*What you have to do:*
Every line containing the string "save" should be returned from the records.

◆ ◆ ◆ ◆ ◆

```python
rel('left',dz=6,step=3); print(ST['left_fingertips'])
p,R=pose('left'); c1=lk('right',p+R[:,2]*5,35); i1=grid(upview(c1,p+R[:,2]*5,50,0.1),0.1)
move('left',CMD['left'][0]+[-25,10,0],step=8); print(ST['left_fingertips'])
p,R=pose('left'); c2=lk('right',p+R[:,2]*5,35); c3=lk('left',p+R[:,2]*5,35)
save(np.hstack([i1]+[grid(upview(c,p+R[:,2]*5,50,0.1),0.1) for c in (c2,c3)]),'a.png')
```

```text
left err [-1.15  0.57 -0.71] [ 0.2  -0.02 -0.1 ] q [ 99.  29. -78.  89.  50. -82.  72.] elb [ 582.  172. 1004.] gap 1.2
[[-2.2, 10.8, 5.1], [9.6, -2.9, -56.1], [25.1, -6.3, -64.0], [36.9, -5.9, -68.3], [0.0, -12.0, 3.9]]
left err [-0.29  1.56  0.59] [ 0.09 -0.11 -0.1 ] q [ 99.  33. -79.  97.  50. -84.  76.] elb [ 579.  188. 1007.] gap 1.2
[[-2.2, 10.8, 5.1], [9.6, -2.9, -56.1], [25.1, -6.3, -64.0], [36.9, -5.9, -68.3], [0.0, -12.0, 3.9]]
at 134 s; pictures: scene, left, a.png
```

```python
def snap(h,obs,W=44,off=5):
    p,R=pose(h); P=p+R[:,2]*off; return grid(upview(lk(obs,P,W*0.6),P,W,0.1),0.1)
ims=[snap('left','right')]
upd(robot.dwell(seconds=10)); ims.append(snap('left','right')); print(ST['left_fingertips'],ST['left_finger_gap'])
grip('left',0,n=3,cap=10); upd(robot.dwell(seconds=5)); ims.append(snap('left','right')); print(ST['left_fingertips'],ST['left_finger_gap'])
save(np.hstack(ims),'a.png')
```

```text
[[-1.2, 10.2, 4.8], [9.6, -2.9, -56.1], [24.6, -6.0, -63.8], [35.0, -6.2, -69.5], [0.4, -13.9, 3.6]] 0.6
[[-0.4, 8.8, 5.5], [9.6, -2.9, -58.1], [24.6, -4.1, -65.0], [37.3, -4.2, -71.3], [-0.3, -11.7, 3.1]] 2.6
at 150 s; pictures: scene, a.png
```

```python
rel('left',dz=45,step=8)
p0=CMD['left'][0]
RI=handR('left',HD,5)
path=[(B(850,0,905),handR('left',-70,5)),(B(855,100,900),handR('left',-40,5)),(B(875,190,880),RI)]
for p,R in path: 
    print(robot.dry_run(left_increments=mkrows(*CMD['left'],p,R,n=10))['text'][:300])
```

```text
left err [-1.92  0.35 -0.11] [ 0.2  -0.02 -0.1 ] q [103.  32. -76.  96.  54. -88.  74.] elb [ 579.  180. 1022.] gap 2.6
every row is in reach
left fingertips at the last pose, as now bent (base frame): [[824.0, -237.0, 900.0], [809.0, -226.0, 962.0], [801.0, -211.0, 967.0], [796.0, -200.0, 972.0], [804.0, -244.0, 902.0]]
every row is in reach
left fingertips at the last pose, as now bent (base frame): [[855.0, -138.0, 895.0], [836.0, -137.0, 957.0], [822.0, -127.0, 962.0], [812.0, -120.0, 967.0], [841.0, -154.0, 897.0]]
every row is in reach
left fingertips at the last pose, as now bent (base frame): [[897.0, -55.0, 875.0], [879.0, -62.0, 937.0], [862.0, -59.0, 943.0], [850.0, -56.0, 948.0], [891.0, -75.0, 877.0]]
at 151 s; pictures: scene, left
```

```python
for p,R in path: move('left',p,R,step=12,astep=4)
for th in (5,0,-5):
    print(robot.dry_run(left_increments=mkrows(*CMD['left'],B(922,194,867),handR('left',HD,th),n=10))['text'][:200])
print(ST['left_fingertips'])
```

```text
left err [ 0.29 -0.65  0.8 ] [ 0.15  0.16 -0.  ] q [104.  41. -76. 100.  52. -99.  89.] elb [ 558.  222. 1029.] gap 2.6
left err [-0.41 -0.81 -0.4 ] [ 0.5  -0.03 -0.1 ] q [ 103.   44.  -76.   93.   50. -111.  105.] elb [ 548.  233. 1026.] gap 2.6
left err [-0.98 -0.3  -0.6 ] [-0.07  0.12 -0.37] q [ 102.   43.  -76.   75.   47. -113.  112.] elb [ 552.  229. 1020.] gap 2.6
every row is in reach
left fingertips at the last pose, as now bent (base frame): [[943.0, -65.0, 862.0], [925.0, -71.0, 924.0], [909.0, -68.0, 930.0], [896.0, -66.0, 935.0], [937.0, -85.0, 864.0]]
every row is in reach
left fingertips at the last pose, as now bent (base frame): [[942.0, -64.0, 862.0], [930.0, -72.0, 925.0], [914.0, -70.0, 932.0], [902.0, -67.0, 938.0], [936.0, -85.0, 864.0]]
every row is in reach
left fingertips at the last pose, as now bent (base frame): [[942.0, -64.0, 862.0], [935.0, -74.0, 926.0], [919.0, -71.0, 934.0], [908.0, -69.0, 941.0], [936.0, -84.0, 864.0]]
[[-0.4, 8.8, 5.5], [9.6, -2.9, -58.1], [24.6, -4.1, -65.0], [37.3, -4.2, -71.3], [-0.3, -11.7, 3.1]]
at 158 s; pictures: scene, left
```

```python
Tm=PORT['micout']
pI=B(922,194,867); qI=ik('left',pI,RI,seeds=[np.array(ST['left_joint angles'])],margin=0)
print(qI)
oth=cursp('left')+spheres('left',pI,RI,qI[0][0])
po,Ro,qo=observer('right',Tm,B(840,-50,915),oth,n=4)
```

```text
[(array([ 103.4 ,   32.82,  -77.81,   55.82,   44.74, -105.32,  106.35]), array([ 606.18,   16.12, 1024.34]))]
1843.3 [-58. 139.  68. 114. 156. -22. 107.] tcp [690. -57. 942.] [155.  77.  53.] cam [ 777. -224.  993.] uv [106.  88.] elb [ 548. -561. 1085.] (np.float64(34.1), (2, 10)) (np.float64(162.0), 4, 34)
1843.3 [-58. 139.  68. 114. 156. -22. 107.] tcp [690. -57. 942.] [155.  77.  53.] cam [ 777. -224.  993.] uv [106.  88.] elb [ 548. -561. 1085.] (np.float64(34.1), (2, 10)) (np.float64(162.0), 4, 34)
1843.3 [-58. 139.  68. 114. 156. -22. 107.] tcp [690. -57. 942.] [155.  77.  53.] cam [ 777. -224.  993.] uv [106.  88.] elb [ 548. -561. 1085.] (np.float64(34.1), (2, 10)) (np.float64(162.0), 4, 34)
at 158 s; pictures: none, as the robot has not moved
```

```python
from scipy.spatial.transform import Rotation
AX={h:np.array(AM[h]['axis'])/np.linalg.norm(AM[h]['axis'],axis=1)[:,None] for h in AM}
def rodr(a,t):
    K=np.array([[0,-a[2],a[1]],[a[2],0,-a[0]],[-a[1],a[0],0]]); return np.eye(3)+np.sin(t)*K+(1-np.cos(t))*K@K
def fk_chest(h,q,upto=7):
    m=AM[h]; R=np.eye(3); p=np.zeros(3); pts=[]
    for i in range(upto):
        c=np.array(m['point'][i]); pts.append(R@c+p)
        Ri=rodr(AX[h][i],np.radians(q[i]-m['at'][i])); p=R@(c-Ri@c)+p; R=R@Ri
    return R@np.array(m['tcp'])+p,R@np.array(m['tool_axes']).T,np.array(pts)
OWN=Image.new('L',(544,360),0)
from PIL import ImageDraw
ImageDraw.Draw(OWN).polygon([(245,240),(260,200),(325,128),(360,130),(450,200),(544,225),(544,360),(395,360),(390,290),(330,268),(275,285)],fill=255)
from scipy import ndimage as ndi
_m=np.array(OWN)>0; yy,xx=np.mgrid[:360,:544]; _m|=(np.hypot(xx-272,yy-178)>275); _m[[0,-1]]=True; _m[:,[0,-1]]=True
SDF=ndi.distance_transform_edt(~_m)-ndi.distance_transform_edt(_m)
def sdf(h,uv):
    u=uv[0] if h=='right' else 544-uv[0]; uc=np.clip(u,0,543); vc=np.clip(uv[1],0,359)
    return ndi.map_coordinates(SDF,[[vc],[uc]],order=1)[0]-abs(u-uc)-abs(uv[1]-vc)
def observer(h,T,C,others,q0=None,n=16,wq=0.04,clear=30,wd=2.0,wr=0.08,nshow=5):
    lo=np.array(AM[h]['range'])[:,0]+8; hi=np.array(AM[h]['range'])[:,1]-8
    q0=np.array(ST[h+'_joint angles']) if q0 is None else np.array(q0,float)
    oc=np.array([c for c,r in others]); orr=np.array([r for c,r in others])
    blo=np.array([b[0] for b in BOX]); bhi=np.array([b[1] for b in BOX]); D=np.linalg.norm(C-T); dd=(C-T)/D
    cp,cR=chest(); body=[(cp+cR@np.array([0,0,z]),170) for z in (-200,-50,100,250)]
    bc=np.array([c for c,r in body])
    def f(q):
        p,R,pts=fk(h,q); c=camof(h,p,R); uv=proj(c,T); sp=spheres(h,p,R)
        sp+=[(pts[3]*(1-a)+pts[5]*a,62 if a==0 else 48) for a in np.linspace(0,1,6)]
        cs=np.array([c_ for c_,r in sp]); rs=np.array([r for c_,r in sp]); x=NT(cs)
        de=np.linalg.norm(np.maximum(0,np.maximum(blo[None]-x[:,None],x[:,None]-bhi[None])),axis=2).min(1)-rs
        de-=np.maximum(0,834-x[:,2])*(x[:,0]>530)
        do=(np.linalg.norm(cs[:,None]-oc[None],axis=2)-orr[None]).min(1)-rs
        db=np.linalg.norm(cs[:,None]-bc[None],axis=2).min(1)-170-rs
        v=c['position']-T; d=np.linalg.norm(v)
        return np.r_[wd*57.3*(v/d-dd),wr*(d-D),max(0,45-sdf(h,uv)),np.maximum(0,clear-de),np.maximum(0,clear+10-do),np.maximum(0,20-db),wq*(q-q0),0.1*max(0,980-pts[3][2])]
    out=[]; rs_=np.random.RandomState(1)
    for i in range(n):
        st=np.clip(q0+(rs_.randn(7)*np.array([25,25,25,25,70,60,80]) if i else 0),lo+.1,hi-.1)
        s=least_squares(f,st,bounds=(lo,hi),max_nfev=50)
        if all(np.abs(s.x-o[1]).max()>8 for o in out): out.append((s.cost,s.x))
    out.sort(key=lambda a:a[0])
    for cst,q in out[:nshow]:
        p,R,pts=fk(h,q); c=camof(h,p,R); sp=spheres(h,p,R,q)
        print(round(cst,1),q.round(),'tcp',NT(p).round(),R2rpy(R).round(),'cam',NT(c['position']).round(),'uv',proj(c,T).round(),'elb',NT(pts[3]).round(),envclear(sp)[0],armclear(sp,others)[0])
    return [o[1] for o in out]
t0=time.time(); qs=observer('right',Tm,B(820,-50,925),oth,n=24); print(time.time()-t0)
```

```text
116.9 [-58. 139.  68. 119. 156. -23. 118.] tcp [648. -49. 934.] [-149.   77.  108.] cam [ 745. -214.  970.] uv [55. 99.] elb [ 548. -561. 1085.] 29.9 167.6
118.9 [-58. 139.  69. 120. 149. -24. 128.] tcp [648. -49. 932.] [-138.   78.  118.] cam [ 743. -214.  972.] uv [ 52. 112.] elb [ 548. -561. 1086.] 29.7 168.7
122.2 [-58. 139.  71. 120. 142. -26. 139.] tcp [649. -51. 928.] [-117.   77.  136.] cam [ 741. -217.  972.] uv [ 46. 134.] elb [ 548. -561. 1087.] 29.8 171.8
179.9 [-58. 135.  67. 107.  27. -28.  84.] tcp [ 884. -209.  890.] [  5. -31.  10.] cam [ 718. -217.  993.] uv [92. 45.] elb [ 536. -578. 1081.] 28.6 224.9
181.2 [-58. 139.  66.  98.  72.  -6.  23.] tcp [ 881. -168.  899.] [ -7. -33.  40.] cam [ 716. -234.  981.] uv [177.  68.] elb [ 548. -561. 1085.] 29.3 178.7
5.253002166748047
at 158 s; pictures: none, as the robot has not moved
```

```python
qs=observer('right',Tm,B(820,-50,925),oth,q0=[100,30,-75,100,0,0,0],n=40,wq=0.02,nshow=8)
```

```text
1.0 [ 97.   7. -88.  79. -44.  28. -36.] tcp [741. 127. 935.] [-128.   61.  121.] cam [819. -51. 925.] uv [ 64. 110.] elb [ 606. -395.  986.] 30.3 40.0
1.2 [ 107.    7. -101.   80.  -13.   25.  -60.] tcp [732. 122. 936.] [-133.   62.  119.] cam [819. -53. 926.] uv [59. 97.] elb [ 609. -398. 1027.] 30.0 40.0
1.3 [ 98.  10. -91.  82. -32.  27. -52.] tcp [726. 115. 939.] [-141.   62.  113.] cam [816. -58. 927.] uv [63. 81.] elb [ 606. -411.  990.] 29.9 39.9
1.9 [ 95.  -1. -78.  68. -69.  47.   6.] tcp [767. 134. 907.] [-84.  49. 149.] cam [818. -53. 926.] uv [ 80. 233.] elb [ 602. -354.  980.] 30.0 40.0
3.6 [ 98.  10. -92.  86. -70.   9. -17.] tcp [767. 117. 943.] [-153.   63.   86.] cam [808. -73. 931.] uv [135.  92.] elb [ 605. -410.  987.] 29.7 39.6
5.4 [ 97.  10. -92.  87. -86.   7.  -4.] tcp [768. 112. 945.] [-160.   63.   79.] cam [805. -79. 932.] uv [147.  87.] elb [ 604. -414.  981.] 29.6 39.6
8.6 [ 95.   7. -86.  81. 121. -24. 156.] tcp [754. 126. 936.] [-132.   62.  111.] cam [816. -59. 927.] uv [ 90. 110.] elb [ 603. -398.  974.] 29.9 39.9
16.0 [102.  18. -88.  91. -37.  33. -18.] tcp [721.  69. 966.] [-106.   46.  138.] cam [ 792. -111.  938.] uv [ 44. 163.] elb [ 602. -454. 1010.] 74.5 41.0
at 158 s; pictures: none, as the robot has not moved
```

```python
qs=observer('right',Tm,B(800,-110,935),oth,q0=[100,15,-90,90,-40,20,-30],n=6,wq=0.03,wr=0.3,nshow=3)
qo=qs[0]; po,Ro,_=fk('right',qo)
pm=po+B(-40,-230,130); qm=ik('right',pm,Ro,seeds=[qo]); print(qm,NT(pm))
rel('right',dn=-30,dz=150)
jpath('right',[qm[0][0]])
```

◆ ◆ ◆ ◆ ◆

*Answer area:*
save(np.hstack([i1]+[grid(upview(c,p+R[:,2]*5,50,0.1),0.1) for c in (c2,c3)]),'a.png')
save(np.hstack(ims),'a.png')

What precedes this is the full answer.